MetaComCo
- Company type: Limited
- Industry: Software
- Founded: 1981
- Defunct: 1988
- Fate: Bankrupt
- Headquarters: Bristol, England
- Key people: Peter Mackeonis
- Products: BASIC interpreters AmigaDOS

= MetaComCo =

English software company

MetaComCo (MCC) was a computer systems software company started in 1981 and based in Bristol, England by Peter Mackeonis and Derek Budge. A division of Tenchstar, Ltd.

MetaComCo's first product was an MBASIC compatible interpreter for IBM PCs, which was licensed by Peter Mackeonis to Digital Research in 1982, and issued as the Digital Research Personal Basic, running under CP/M. Other computer languages followed, also licensed by Digital Research and MetaComCo established an office in Pacific Grove, California, to service their United States customers.

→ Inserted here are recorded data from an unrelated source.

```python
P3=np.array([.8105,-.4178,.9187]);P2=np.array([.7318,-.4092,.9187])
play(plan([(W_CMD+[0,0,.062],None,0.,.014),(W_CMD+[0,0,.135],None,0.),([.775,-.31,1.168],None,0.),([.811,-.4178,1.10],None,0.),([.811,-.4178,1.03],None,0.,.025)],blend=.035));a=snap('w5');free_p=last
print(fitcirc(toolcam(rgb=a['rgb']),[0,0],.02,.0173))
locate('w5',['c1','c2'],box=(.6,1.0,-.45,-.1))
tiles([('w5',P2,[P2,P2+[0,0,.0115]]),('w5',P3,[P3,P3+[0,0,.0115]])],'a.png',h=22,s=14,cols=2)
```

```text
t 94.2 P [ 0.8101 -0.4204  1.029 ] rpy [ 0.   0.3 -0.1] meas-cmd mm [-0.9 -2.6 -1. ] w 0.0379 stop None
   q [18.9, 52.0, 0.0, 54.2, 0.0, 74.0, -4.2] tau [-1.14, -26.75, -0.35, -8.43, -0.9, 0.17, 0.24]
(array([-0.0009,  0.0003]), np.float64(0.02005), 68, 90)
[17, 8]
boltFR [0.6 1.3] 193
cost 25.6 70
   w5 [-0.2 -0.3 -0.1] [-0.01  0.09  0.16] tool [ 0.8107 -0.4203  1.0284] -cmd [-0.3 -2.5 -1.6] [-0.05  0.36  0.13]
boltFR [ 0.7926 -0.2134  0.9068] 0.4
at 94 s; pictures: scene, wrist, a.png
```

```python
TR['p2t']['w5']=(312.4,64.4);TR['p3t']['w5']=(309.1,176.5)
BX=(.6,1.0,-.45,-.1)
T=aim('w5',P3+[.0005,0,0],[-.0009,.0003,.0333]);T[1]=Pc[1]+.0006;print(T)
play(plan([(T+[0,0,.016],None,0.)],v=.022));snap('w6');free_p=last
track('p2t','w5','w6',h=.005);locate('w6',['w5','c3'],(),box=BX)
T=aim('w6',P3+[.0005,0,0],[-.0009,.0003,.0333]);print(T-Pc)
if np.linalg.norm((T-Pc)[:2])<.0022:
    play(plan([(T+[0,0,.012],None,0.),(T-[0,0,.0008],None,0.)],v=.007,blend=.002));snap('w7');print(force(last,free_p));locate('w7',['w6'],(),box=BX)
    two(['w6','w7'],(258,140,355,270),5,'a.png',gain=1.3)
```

In 1984 Dr. Tim King joined the company, bringing with him a version of the operating system TRIPOS for the Motorola 68000 processor which he had previously worked on whilst a researcher at the University of Cambridge.

This operating system was used as the basis of AmigaDOS (file-related functions of AmigaOS); MetaComCo won the contract from Commodore because the original planned Amiga disk operating system called Commodore Amiga Operating System (CAOS) was behind schedule; timescales were incredibly tight and TRIPOS provided a head start for a replacement system.

MetaComCo also developed ABasiC for the Amiga, the first BASIC interpreter provided with Amigas. MetaComCo also worked with Atari Corporation to produce the BASIC initially provided with the Atari ST in 1985: ST BASIC.

The company also sold the Lattice C compiler for the Sinclair QL and the Atari ST and range of other languages (e.g. Pascal, BCPL) for m68k-based computers. MetaComCo also represented LISP and REDUCE software from the RAND Corporation.

Several of the team at MetaComCo went on to found Perihelion Software. Mackeonis founded Triangle Publishing, the software publishing company responsible for creating the ST Organizer for the Atari ST and PC Organizer and Counterpoint (a GUI system) for Amstrad Computers and GoldStar computers.

MetaComCo BASIC was available on the Singapore Teleview videotext receiver.